Value of not purchasing insurance, which involves the potential loss of the house:

\begin{align*} v(x)&=\sum_{i=1}^{n} \pi(x_i)v(x_i) \\[6pt] &=-0.1\times (1000000)^{1/2}+0.9\times (0)^{1/2} \\[6pt] &=-100 \end{align*}

Value of purchasing insurance, which is the certain loss of the premium:

\begin{align*} v(x)&=\sum_{i=1}^{n} \pi(x_i)v(x_i) \\[6pt] &=-(1000)^{1/2} \\[6pt] &=-31.6 \end{align*}

They purchase insurance as it has higher value than not purchasing it.

21.8 Locking in a win

Amber sued a tabloid newspaper for defamation. The trial has completed and the judge has retired to make her decision.

Amber’s lawyer tells her that she has a 95% chance of winning and receiving $1,000,000 in damages, meaning she has a 5% chance of leaving with nothing. (Ignore any potential costs.) She then receives an offer of settlement from the newspaper for $800,000. Amber accepts.

Use the fourfold pattern of attitudes to risk under prospect theory to explore why Amber accepted the settlement offer.

Rejecting the offer has a higher expected value than the value of the settlement:

\begin{align*} E[\text{reject}]&=p_{win} x_{win} \\ &=0.95\times 1000000 \\ &=950000 \end{align*}

Two forces under prospect theory would lead Amber to take the option with the lower expected value:

  • People are risk averse in the gain domain. Amber would prefer certainty to a gamble with the same expected value, and depending on the level of risk aversion, would be willing to accept an amount for certain lower than the expected value of the bet. That is, the certainty equivalent of the gamble would be less than its expected value.
  • People overweight small probabilities. The 5% probability of losing is likely overweighted by Amber.

21.9 Lotteries

A common intervention to encourage behaviour change is to offer a lottery ticket as an incentive. For example, a lottery ticket might be offered to people who complete a survey.
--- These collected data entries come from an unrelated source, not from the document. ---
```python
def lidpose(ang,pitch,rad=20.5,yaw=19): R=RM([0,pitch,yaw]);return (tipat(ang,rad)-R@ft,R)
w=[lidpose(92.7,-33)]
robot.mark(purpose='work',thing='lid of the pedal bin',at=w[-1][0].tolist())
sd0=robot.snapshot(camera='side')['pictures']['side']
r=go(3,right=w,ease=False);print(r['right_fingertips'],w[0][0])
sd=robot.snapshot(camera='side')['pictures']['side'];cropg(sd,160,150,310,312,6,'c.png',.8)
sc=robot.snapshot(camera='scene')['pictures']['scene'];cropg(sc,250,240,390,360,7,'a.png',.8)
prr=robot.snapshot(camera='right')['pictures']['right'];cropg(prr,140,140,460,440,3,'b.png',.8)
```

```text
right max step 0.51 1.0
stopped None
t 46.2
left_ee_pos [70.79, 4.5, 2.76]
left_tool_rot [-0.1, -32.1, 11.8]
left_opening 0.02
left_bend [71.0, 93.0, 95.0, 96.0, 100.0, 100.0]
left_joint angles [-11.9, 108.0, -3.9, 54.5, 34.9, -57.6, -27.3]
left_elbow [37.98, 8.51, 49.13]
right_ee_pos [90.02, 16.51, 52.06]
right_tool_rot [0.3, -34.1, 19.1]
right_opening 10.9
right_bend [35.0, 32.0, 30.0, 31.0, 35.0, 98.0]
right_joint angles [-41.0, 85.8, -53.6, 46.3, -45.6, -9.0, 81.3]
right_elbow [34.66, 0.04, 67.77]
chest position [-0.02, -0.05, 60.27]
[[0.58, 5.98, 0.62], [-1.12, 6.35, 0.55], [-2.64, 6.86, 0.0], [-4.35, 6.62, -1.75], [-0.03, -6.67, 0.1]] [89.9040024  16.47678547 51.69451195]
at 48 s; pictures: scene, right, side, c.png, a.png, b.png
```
The government is considering whether it should incentivise vaccination with either:

  1. a payment of $10 or

  2. a lottery ticket with a 1 in a million chance of winning $10 million.

Use concepts from prospect theory to explain why either option might be more successful.

There are two opposing forces that could lead to either option being preferred.

Both the lottery and payment of $10 are in the gain domain. Under prospect theory, people tend to be risk averse in the gain domain. This will make the payment, which has the same expected value as the lottery, more attractive.

Conversely, under prospect theory, people do not weight outcomes directly by their probability. They apply decision weights that tend to overweight small probabilities and underweight probabilities just short of certainty. This means that the small chance of $10 million will likely be overweighted. This could lead to the value of the lottery exceeding that of a certain payment.

Which effect dominates depends on how risk-averse people are and how much they overweight the probability.